La penderie. Porte droite. Au-dessus de la plus grande colonne de boîtes à chaussures. Côté robes... "J'ai entendu l'info au JT. C'est reparti, ça commence demain. Je n'ai pas dormi de la nuit, sommeil agité, angoisse dans l'ourlet, col serré, les poches toutes boutonnées. J'en suis toute froissée. Je la connais, cela ne va pas faire un pli. Elle va y aller et revenir les bras chargés. De fringues. Je le sais d'autant mieux que je suis arrivée ici il y a douze ans, aux soldes d'hiver. Mais pas des soldes d'ici. D'une autre capitale. Celle d'une belle province espagnole. C'est vous dire si je lui avais plu. Elle était fière de me porter, elle disait qu'elle avait gagné au change. Mais c'était cousu de fil blanc, la vérité, la vraie, c'est qu'elle avait eu le coup de fil, de foudre je veux dire. Mais depuis, je reste pendue bêtement là, à mon portemanteau, entre la robe vieux rose à plis creux de l'été 2003 et la fleurie bleue des années 80 qu'elle adooooooore porter en vacances. Celle-là, on peut dire qu'elle défile, et tous les étés. Enfin, en tous cas, elle part dans la valise. Je ne suis pas certaine qu'elle en sorte toujours. Je le vois à sa mine fripée au retour. Il paraît que le soleil, ça ride.

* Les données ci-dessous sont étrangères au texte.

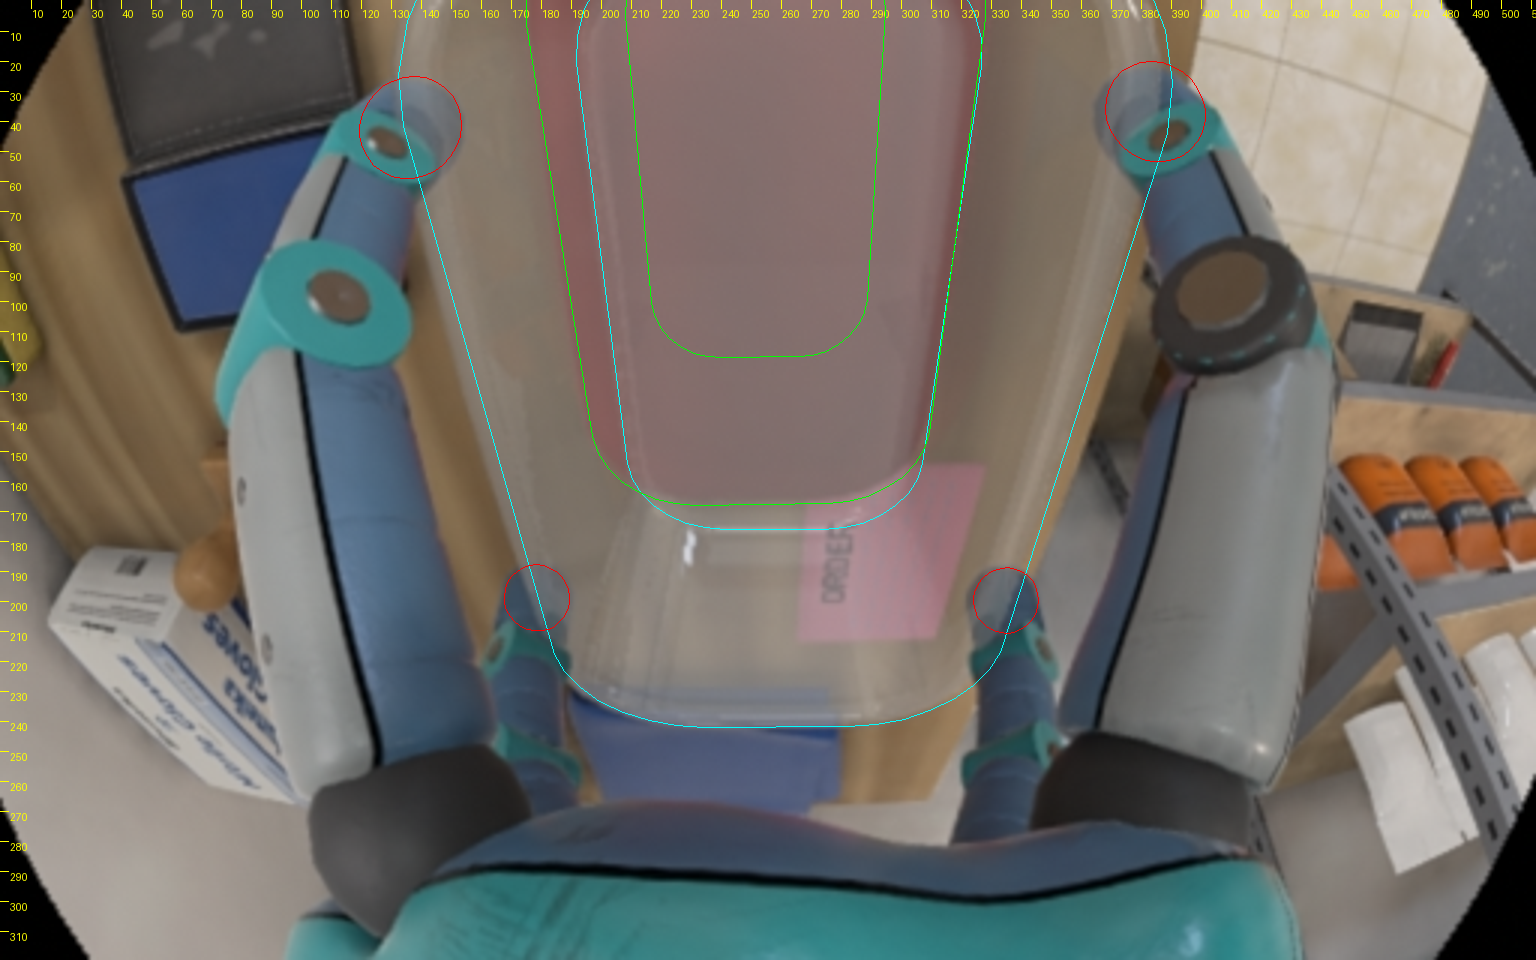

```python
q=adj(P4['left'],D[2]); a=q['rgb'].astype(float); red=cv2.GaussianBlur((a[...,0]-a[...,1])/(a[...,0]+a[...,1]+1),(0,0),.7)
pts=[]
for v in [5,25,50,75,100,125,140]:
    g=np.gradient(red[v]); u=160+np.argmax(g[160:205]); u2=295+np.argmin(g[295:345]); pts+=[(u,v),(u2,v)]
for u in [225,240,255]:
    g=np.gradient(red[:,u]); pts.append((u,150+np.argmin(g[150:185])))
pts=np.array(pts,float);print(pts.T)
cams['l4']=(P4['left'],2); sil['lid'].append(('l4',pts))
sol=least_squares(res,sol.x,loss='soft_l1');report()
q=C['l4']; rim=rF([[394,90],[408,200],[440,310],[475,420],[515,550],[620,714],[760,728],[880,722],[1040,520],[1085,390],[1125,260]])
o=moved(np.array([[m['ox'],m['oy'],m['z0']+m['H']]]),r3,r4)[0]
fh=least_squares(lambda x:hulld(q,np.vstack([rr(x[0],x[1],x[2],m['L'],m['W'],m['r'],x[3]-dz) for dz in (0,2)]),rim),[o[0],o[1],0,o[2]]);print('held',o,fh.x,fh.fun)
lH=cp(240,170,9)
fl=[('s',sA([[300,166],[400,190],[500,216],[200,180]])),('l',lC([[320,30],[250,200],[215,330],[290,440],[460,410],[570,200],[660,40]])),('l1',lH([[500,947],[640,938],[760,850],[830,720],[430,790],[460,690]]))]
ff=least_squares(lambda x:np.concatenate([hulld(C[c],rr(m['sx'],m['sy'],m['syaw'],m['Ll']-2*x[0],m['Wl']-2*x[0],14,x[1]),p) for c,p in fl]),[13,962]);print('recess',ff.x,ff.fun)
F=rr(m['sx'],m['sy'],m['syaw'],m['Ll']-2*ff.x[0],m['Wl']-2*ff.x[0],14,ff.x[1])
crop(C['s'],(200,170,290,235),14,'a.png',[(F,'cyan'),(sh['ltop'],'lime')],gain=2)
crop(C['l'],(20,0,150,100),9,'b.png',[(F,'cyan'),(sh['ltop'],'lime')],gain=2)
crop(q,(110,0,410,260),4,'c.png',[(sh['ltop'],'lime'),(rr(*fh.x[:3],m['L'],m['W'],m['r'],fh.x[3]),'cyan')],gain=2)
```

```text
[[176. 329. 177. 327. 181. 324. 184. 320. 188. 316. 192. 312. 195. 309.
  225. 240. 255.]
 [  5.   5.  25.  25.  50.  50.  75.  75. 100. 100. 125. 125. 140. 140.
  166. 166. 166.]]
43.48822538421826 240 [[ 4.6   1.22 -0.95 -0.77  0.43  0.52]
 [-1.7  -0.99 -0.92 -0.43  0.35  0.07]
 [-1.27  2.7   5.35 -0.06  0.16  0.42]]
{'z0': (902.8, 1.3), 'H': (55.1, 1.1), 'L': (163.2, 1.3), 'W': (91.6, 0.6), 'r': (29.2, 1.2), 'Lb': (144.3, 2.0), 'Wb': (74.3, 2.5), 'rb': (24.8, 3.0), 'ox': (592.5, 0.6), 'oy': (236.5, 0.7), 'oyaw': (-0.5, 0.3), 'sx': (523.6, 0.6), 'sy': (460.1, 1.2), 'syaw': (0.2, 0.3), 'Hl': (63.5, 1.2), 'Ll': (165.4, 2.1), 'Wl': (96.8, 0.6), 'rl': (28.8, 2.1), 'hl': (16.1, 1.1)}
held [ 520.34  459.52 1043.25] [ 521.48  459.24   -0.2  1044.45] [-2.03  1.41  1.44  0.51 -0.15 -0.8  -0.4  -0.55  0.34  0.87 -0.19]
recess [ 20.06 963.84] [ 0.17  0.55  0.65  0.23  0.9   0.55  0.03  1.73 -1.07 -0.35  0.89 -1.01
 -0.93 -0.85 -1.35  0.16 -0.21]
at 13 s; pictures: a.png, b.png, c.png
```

J'ai peur. On est trop coincés là-dedans. Il y a une "terreur" ici en février 1998. Il faisait froid, souvenez-vous. Ce fameux premier jour de soldes, elle avait rapporté 4 chemisiers, 2 robes en lainage, 1 veste blazer en velours in-dé-mo-da-bles et 2 pantalons, dont un en tweed d'une épaisseur redoutable. Pour les placer, elle a fait le tri. Douze centimètres de garde-robe y sont passés. Passés, trépassés. Elle furète, elle sort celui-là, le plaque sur elle, le replace. Elle en sort un autre, un coup d'œil, hop, par terre, au sol en tas. Ensuite, je ne sais pas.

Cette fois là, elle m'a sortie du rang. C'était la première fois que ce n'était pas pour m'enfiler. Elle m'a scrutée, tournée et retournée... Et m'a replacée. Il fait froid depuis Noël. Sûr qu'elle va ramener des trucs épais."

Jean-Pierre, le tendre époux Le salon. Le canapé. A côté de la table basse. Dessus, un verre posé. La télé est allumée et son écran s'agite. Jean-Pierre aussi. "J'ai entendu l'info au JT. C'est reparti, ça commence demain. Je n'ai pas dormi de la nuit, sommeil. Je me sens à découvert. Je la connais, cela ne va pas faire un pli. Elle va y aller et revenir les bras chargés. Dedans... De fringues. Je le sais d'autant mieux que cela fait douze ans que cela dure avec une régularité de métronome. Deux fois par an. En janvier et en juin. Soldes d'hiver, soldes d'été.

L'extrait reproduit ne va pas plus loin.